The honest assessment, from a year of close listening, is that franchise audio is doing to podcast craft what publisher house style did to twentieth-century journalism. It produces a reliable, professional, non-embarrassing baseline product, week after week. It also makes it harder for an unaffiliated independent to compete on anything except originality of voice — which is a hard place to live as the only place to live.

The "Rest Is Marvel" problem

There is a ceiling, and the smarter franchise companies are starting to think about it. Marvel Studios is the cautionary tale every podcast network executive cites privately. The franchise that produces three hits a year for a decade eventually starts producing a fourth that no one remembers. The industry term, used semi-affectionately, is franchise fatigue; the listener-data version is the attention floor.

Goalhanger's recent launches have shown some of these signs. The Rest Is Classified, the espionage show launched in 2024 with David McCloskey and Gordon Corera, charted respectably but has not sustained the per-episode download trajectory of Politics or History. Leading, Rory Stewart's interview spinoff, behaves like a strong independent show rather than a franchise tentpole. The diminishing returns are real.

A useful rule of thumb for the listener: by sister show number four, the franchise is reliably better at the chassis than at the topic. The first three are usually built around domain expertise; the fourth and beyond are built around the chassis itself. That is not always bad — but it is something worth listening for.

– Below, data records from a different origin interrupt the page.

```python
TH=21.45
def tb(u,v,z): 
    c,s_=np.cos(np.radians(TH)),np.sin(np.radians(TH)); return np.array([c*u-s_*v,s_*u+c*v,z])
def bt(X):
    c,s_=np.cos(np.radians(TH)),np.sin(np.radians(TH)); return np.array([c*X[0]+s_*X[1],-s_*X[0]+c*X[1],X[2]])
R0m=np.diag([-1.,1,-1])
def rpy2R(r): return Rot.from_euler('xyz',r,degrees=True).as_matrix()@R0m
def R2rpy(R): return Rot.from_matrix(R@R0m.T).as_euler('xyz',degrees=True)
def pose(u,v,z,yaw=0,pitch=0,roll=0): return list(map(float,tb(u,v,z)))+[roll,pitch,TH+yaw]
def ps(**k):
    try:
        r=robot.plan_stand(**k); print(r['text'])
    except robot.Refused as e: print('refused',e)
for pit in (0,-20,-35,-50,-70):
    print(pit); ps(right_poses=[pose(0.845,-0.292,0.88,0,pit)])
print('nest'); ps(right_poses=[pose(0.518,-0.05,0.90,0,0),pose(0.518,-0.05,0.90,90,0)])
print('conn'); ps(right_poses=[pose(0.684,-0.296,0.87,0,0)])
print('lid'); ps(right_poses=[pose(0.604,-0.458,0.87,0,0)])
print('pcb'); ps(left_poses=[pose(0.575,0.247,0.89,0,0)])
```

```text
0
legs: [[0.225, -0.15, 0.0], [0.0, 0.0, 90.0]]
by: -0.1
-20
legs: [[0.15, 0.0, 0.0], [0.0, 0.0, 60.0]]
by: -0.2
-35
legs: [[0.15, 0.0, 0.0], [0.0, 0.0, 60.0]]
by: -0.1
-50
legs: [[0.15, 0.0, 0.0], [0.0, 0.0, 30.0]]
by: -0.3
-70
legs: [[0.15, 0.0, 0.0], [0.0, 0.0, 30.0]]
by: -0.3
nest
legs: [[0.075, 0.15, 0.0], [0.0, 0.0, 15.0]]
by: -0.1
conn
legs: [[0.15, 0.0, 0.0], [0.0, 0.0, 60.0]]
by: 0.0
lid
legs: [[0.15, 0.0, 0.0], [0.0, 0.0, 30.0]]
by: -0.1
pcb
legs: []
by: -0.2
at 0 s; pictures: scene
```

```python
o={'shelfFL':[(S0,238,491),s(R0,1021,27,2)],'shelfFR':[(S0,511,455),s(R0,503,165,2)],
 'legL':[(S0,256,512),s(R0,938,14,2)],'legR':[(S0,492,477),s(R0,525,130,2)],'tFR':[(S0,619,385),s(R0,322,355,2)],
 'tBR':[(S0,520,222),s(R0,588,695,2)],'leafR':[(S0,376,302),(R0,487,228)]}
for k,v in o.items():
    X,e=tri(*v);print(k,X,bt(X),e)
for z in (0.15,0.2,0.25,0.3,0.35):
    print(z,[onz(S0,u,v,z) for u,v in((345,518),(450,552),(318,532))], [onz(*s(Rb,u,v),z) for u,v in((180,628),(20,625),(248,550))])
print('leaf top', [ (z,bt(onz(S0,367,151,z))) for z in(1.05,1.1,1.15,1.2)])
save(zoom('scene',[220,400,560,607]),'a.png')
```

What to ask when a sister show launches

If you find yourself, in the next twelve months, eyeing the announcement of yet another The Rest Is... — and you almost certainly will — three questions are worth running through before subscribing:

  1. Did the presenters choose each other, or did the franchise machine pair them? The original History and Politics duos were both organic. Some of the later pairings were not.
  2. Is the domain genuinely under-served, or is it cannibalising sister-show territory? Money and Entertainment both touch business and culture; the boundary is sometimes academic.
  3. What does the show sound like at episode 25, not episode 1? Franchise launches are over-produced. The honest version of the show emerges around month six.

Apply the same questions to the next Crooked spinoff, the next NYT vertical, the next Armchair tentacle. The franchise era is not going anywhere — it has reshaped the economics too completely for that — but it is not the only story in audio. The independents that thrive in the next phase will be the ones who remember that the chassis was always supposed to be invisible.